By Patrick Wagner
DENVER — Ean Seeb, like many others, came into medical cannabis on accident. More specifically, by a ski accident that left him with permanent nerve damage and few effective treatment options. A decade later Seeb found relief through medical marijuana and has been an active member of the industry since.
Through contacts in the industry, Seeb met partners Kayvan Khalatbari and Nick Hice. The trio each brought a different expertise to what would become one of the cornerstone medical marijuana companies in Colorado. There was the experienced business owner (Khalatbari), a master grower (Hice), and a seasoned caregiver (Seeb) with a sizeable number of clients and Denver Relief hit the ground running in 2008.

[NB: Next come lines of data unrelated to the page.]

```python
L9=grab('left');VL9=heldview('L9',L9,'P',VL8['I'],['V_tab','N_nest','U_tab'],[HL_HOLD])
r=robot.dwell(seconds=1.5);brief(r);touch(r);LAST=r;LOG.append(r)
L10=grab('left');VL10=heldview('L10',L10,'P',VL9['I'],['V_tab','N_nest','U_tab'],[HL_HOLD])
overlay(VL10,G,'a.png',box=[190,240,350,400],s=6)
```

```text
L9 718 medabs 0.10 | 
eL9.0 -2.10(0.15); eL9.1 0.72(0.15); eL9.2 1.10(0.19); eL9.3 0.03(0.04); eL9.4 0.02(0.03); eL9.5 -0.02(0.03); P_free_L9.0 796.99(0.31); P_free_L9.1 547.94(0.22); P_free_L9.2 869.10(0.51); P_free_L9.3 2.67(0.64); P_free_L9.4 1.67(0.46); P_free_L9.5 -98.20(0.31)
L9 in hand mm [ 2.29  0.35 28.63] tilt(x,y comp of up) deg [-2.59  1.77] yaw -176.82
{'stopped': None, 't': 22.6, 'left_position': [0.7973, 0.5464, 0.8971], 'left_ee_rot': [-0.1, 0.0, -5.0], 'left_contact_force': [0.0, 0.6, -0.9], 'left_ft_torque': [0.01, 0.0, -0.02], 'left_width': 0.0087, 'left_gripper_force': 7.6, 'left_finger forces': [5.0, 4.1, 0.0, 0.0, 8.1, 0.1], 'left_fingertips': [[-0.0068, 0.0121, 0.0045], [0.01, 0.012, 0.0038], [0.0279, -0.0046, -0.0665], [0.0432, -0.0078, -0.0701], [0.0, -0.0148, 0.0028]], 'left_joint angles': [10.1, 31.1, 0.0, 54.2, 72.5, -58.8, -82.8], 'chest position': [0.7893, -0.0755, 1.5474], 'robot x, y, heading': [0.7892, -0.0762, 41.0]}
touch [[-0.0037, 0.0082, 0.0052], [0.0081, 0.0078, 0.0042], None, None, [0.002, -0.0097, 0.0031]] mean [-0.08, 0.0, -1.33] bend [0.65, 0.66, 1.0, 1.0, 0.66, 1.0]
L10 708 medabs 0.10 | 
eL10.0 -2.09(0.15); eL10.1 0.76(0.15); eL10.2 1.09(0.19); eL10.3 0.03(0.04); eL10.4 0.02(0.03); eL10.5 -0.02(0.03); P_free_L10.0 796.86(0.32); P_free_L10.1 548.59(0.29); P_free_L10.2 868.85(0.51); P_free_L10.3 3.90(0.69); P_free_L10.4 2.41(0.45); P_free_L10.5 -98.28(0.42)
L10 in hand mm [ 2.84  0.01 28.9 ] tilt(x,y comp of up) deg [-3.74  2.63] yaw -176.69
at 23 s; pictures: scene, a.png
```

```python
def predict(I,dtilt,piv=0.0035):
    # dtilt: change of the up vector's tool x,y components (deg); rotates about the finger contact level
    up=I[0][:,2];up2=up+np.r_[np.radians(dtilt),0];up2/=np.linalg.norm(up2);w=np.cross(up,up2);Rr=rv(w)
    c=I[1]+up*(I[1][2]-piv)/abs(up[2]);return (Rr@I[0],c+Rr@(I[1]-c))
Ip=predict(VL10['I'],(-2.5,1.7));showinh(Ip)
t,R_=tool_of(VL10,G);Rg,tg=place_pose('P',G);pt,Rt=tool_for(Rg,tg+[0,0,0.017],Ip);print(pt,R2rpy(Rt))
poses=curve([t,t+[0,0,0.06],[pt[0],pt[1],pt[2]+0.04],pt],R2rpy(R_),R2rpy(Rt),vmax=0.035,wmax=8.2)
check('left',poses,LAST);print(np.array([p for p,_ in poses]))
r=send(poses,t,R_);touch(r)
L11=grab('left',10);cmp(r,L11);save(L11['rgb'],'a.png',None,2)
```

“We started with $4,000 dollars and half a pound of cannabis,” Seeb said. “We bought a phone number from the phone company, ported it to a cell phone and started a delivery service.”
After making $10,000 in their first month, the trio realized that their delivery service may need to evolve into something larger.
Denver Relief’s retail space officially opened up the first week of 2010 and has remained there ever since. Today, Denver Relief services both medical and recreational customers while also operating its sister company, Denver Relief Consulting, which has helped establish more than a dozen cannabis operations. Each original member of the team still plays active roles in the consulting aspect.
The group’s ambitions also extended into charity with Denver Relief’s Green Team, an organization dedicated to community services like feeding the homeless, wheelchair and bike repair, producing organic produce for food banks and even cleaning up after the annual 4/20 celebration in Denver’s Civic Center Park.
“It complements our business. We got into this business because we want to help people and we have a vested interest from a humanistic standpoint to leave the world in a better place than when we got here,” said Seeb, who is also chairman of the National Cannabis Industry Association.
“A couple of years ago, there was nothing in place to normalize the industry and keep that black eye from growing bigger,” Khalatbari told the Denver Post in a 2013 story. “People were still operating as if it was really underground, and once we got in we didn’t want to be lumped in with those people.”